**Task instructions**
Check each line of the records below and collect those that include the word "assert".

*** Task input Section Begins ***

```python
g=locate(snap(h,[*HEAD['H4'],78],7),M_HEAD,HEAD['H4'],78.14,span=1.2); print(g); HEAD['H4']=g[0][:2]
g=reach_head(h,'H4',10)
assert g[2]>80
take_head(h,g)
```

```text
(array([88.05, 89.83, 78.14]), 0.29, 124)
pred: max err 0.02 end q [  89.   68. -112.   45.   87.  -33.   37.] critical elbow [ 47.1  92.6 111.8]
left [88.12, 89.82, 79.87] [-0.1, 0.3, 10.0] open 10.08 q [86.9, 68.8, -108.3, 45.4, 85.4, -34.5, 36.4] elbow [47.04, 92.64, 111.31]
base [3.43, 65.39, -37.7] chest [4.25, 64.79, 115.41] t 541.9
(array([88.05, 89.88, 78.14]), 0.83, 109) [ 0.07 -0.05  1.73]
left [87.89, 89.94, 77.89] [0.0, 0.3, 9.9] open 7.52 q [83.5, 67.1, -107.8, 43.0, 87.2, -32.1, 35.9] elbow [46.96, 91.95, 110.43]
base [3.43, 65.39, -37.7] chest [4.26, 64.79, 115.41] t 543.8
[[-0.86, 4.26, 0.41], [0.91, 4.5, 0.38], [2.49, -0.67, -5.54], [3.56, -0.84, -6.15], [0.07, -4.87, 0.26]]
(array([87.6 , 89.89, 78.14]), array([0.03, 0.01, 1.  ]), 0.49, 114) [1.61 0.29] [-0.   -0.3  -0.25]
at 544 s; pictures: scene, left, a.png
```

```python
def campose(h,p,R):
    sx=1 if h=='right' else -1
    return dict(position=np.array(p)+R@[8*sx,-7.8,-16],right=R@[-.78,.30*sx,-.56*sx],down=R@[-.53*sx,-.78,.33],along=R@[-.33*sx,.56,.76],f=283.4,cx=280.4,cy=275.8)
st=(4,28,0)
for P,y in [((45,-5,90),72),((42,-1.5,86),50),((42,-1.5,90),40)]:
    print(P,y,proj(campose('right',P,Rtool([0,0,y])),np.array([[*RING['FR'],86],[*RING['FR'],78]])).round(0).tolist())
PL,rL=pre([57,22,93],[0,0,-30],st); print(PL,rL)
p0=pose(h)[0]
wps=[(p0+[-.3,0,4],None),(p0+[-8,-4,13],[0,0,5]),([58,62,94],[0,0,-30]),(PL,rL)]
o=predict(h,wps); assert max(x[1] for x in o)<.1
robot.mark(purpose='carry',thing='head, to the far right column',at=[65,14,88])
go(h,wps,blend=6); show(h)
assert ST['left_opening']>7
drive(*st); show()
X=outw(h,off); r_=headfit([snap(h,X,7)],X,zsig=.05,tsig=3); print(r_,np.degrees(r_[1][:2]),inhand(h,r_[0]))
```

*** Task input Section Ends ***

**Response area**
assert g[2]>80
o=predict(h,wps); assert max(x[1] for x in o)<.1
assert ST['left_opening']>7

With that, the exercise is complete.